セリオン様のどこか熱を帯びた視線が、私を見た。


「……君だけは、わたしに何も望まなかった。水の加護が欲しいと願ったこともない。神の名を借りて、力を欲したこともない。子を望んだことも、欲望を押し付けることもなかった。…君は、泉の女神として与えられた役目を全うし、わたしが来れば優しく微笑んでくれた。…それがどれほど救いだったか。君にわかる?」


セリオン様の指が、私の髪を撫でる。


「皆が、神としての『セリオン』を欲した。でも君はただの『セリオン』として、わたしを見てくれた。それだけで、君はわたしの特別なんだ」


その声音には、限りなく深い甘さと、ほんの僅かな狂気が混じっていた。


「…君には、ずっとそのままでいて欲しい。君になら、わたしの全てをあげたっていい。

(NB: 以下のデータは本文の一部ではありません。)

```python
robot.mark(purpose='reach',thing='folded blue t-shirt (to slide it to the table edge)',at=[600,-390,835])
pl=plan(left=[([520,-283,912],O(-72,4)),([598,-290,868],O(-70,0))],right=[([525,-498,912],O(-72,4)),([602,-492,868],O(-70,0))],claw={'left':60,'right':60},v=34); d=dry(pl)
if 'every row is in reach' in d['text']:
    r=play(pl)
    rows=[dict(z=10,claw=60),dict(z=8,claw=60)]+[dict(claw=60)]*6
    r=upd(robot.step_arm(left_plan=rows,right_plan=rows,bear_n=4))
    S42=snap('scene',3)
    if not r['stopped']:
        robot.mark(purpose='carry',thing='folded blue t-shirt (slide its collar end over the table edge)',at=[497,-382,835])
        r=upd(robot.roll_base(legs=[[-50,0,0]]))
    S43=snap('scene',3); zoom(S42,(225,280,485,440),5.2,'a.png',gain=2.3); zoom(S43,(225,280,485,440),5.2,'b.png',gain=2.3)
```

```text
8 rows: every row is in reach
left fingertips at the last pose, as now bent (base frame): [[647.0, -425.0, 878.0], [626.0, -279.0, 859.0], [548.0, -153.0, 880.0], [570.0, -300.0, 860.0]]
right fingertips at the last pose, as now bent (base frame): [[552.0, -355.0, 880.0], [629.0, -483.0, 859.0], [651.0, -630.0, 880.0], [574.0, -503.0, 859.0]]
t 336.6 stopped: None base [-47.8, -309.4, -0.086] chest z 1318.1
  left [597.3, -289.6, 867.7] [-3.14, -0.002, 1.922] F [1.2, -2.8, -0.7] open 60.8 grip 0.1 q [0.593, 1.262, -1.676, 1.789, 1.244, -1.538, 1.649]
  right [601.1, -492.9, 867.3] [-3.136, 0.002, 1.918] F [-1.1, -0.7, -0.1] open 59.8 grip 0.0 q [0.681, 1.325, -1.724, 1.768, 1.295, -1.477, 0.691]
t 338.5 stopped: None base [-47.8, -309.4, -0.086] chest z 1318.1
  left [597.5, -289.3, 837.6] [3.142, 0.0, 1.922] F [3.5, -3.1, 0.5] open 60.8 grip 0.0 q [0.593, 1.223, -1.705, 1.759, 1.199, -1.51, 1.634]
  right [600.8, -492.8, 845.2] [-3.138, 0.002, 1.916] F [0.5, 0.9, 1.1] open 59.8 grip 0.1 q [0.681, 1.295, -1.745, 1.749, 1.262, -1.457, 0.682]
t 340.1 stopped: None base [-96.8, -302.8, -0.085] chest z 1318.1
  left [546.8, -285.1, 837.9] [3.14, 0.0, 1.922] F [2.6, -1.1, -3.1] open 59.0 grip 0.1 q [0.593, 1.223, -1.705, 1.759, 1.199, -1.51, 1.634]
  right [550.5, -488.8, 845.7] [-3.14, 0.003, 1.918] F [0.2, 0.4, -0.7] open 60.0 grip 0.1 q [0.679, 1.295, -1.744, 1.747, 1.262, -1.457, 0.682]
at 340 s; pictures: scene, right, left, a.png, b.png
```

…だからずっと、わたしの女神でいてくれ」

「セリオン様…」



***



寒い冬が終わり、雪が解けて、暖かい春がやってきた。

そんなある日。


森の奥に差す光は穏やかで、泉の水面は凪いでいた。

私は光に手を伸ばすように、泉の中で揺蕩っていた。

その時、微かに地面を踏み締める音がして、泉に何かが投げ込まれた。

 

水中に落ちてきたのは、『指輪』だった。

古そうだが、大きな青い宝石が嵌っており、なにやら古語で文字が刻まれている。

私は指輪を手のひらで救い上げ、ゆっくりと水面へ浮上した。

久しぶりに『仕事の日』が巡ってきたのだ。


泉のほとりにいたのは、一人の青年だった。

すらりと伸びた背丈。整った身なり。金色の髪に碧眼。

絵本の中から抜け出してきたような、人間の世界では王子と呼ばれるような人。

そんな、この森とは不釣り合いに見える青年を、私はどこか懐かしく感じた。


私は彼に向き直り、泉の女神として自らの役目を果たす。

金と、銀の指輪を生成し、まずは金の指輪を手に取る。


「ーーあなたが落としたのは、この金の指輪ですか?」


私は金に輝く指輪を掲げる。

試すように、でも、穏やかに。


「……いいえ、それは違います」

青年の目が少し揺れた気がしたが、答えは変わらなかった。

 

「では、この銀の指輪ですか?」

「それも違います」

「……では、こちらの古い指輪が、あなたの落としたものですか?」


青年は、静かにうなずいた。

「はい。それが、僕の指輪です」


私は少しだけ目を細める。

嘘偽りのないその瞳に、かつての少年の影を見た気がした。

けれど私はまだ、確信を持てなかった。


「…正直者であるあなたには、三つの指輪すべてを贈りましょう」


手のひらに指輪をのせ、差し出す。

それはこの泉の女神に課せられた『女神の仕事』の重要な儀式。

拒まれたことなど、今まで一度もなかった。…1人の例外を除いては。


なのに、青年は、そっと首を振った。


「……いえ。それは受け取れません」

「……どうして、ですか?」


問いかけた私の声は、少しの不安と期待をはらんでいた。

彼は、まっすぐに私を見て、ゆっくりと口を開いた。


「その指輪は『あなたへの落し物』です。だから、あなたから返されるのは嫌です」


その瞬間、心の奥がざわりと揺れた。

白い花束、甘い果物、木彫り。泉の底の宝箱で眠る返せなかった落し物が頭をよぎる。


(まさか、そんな…!)

あの声。あの目。あの、真っすぐすぎる言葉の癖。


「……レオナルド…?」


彼は、少しだけ泣きそうな顔をしてから、すぐに笑顔を作った。


「はい。…5年も来られずにごめんなさい。…ずっと、あなたに会いたかった」

レオナルドは指輪ごと私の両手を握りしめ、強く引いた。そのまま私を強く抱き寄せる。

私は、言葉を無くしていた。


「エルミア様…会いたかった…本当に…」


強く、強く私を抱きしめる彼の瞳は、あの日と同じ熱をはらんでいた。